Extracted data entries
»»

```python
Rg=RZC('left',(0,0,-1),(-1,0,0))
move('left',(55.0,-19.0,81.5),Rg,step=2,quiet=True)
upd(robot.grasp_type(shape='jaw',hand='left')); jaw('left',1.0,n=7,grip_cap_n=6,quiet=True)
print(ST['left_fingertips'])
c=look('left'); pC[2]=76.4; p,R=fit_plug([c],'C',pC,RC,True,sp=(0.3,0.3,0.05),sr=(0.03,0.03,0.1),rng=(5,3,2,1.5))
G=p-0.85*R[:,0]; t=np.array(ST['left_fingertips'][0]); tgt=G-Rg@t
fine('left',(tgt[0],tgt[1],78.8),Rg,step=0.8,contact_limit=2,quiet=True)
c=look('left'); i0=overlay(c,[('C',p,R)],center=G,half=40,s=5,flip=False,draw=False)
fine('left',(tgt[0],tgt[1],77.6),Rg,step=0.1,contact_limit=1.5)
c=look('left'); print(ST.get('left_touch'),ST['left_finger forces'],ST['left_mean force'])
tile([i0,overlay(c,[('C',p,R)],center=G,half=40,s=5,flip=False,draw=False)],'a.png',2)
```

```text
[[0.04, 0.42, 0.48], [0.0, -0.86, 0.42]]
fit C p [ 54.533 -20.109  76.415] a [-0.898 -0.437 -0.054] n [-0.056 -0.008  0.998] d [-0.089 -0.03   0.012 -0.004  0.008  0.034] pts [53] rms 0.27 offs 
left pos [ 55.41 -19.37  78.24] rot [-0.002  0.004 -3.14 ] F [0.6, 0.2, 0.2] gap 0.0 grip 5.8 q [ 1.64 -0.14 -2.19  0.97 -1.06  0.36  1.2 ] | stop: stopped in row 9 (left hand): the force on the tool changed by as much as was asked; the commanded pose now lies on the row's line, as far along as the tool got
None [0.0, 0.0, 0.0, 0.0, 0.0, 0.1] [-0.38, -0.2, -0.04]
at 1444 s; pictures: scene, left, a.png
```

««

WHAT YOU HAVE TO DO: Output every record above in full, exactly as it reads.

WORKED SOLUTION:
```python
Rg=RZC('left',(0,0,-1),(-1,0,0))
move('left',(55.0,-19.0,81.5),Rg,step=2,quiet=True)
upd(robot.grasp_type(shape='jaw',hand='left')); jaw('left',1.0,n=7,grip_cap_n=6,quiet=True)
print(ST['left_fingertips'])
c=look('left'); pC[2]=76.4; p,R=fit_plug([c],'C',pC,RC,True,sp=(0.3,0.3,0.05),sr=(0.03,0.03,0.1),rng=(5,3,2,1.5))
G=p-0.85*R[:,0]; t=np.array(ST['left_fingertips'][0]); tgt=G-Rg@t
fine('left',(tgt[0],tgt[1],78.8),Rg,step=0.8,contact_limit=2,quiet=True)
c=look('left'); i0=overlay(c,[('C',p,R)],center=G,half=40,s=5,flip=False,draw=False)
fine('left',(tgt[0],tgt[1],77.6),Rg,step=0.1,contact_limit=1.5)
c=look('left'); print(ST.get('left_touch'),ST['left_finger forces'],ST['left_mean force'])
tile([i0,overlay(c,[('C',p,R)],center=G,half=40,s=5,flip=False,draw=False)],'a.png',2)
```

```text
[[0.04, 0.42, 0.48], [0.0, -0.86, 0.42]]
fit C p [ 54.533 -20.109  76.415] a [-0.898 -0.437 -0.054] n [-0.056 -0.008  0.998] d [-0.089 -0.03   0.012 -0.004  0.008  0.034] pts [53] rms 0.27 offs 
left pos [ 55.41 -19.37  78.24] rot [-0.002  0.004 -3.14 ] F [0.6, 0.2, 0.2] gap 0.0 grip 5.8 q [ 1.64 -0.14 -2.19  0.97 -1.06  0.36  1.2 ] | stop: stopped in row 9 (left hand): the force on the tool changed by as much as was asked; the commanded pose now lies on the row's line, as far along as the tool got
None [0.0, 0.0, 0.0, 0.0, 0.0, 0.1] [-0.38, -0.2, -0.04]
at 1444 s; pictures: scene, left, a.png
```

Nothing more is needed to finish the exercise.